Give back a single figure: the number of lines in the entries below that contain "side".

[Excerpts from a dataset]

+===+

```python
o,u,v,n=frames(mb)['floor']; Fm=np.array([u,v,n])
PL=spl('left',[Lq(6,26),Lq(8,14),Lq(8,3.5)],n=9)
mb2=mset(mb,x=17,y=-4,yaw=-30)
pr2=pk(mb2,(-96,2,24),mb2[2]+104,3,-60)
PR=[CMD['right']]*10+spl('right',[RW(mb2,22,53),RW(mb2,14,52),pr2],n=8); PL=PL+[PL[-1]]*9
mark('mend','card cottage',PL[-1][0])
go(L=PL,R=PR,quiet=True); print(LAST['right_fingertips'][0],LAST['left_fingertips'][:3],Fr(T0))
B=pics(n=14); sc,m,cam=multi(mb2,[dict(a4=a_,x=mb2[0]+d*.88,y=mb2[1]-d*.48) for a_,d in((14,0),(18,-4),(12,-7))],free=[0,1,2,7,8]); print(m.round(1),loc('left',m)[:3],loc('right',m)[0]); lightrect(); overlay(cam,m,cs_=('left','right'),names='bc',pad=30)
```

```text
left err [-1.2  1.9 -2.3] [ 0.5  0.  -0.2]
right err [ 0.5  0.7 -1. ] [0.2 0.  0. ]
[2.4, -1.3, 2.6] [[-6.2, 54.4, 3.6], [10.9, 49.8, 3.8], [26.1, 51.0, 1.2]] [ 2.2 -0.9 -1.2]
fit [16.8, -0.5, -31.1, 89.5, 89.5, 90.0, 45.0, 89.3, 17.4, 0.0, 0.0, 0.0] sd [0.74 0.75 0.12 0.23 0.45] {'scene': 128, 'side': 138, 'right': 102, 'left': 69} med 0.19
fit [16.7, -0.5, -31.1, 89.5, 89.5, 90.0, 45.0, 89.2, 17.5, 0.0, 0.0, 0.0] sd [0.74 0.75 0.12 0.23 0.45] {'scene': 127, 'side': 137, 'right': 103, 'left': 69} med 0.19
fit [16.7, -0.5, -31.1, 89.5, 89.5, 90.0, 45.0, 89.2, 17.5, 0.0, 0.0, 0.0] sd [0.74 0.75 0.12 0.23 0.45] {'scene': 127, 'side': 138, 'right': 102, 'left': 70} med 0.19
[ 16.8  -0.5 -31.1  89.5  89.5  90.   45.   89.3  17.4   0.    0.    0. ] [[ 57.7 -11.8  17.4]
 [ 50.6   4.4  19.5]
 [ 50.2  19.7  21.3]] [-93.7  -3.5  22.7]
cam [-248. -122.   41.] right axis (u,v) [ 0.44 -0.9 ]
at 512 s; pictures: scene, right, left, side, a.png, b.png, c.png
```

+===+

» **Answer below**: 4